Expect cuts in spending.
Pileggi said that while Gov. Rendell was a major opponent of school choice Gov. Corbett will be a big supporter. He said to expect a major expansion of school choice, charter schools and related programs.
Pileggi said that the privatization of the state stores will be discussed. He said Marcellus shale drilling will be a big part of the agenda.
Then came questions.
Several involved principles relating to state constitutional matters. Pileggi, in addressing one of them, said that when he votes it’s with the presumption that what he is voting for is in accordance with the state constitution. He noted that he receives few constituent comments regarding whether a particular bill is constitutional. Regarding how the state’s unbalanced budgets don’t jibe with the constitutional requirement to have one, he pointed out that budget is based on projected revenue the projection of which, by law, comes solely from the governor’s office, which has quite a bit of leeway to fudge things. He noted in response to a question regarding how out 37 of the 68 House members who voted to call the pension bailout bill unconstitutional then went on to vote for the same bill, that what they were voting to call unconstitutional was a provision placed by the senate to provide for independent analysis of budget revenue projections.
Pileggi said he kept his copy in his desk.
He took quite a bit of grief regarding the pension bailout and legislative and staff salaries.
It was noted that pension costs to the taxpayer will be rising from $500 million per year today to $6 billion in 2015 to $10 billion in 2030.
“We are here to tell you there is no institutional support from the taxpayers to support the existing scheme,” one man said.
Pileggi said that in the next legislative session the issue will be readdressed and he expects an attempt to turn the program into one of defined contributions for new hires. He noted that this will not help the present tax problem, and said that nothing could be done regarding the benefit for existing employees.
A man who had experience in dealing with pension issues in the private sector, however, challenged him on the matter. He told Pileggi that what normally happens is that the trouble plans are terminated and their assets are distributed to beneficiaries who are then placed in plans with defined contributions.

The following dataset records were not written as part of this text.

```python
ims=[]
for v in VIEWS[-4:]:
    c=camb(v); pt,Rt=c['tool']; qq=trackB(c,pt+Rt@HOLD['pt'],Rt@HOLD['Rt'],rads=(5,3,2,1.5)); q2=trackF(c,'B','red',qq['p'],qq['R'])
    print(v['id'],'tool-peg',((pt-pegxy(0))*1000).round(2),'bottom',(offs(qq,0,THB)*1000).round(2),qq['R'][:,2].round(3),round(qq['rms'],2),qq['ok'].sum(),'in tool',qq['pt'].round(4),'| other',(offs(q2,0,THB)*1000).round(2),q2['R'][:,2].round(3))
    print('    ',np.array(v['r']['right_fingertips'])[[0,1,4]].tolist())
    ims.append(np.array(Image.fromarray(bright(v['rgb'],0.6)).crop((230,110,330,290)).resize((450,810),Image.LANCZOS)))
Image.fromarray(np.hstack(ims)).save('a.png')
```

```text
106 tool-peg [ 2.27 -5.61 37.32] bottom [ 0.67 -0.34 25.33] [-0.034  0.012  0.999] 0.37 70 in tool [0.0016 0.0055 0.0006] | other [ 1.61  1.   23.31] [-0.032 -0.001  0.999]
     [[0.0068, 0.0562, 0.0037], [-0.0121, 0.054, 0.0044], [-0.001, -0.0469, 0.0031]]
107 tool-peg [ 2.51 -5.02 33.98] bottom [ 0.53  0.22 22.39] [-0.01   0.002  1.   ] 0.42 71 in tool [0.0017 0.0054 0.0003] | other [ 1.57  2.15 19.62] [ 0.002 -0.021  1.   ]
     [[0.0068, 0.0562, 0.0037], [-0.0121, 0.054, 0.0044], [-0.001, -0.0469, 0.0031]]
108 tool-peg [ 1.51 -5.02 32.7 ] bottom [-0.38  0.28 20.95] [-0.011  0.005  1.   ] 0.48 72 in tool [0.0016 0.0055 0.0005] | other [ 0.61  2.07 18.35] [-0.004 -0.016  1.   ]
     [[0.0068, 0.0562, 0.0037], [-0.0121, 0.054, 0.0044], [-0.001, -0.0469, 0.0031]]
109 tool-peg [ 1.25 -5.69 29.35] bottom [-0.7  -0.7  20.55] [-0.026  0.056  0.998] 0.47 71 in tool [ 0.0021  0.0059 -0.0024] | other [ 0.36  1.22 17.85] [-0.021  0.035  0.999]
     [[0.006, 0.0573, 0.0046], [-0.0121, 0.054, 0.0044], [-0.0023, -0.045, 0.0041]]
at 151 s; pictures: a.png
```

Pileggi asked to speak to the man after the meeting.
And he did.
Pileggi was confronted with the fact that there were 2,200 staffers for 203 house members and 900 staffers for 50 senators and more than 70 of them have salaries of over $100,000.
“We will reduce the number of staffers,” Pileggi promised. “Absolutely.”
Pileggi, when challenged, said his salary as majority leader was $110,000. He attempted to figure his pension but could not remember the formula. According to Commonwealth Foundation it would be 3.3 percent of his last year salary times years in office. Pileggi took office in 2002 so his pension would be $29,040 as of now.
“I’m not in the position for the compensation,” he said.
Regarding a question concerning teacher strikes, Pileggi said he was against the right for teachers to strike but thought that ending it might be complicated. It was pointed out that, that would not be case as most states do not grant teachers the right to strike and in Pennsylvania the teachers had no such right before 1970, a fact of which he seemed unaware. Pileggi said he would look into it.
He was asked by a union member if he supported “right to work” laws. These are laws that would prohibit requirements that one must be a union member to work at a plant organized by a union. Pileggi ducked it in a way that would give Sugar Ray Leonard a case of envy.
He said it was unfair to make a person pay union dues but it was wrong that a person not paying the dues should get paid the rate of a contract negotiated by the union.
He was asked what he thought of the Tea Party movement.
“I think the Tea Party is fabulous,” he said.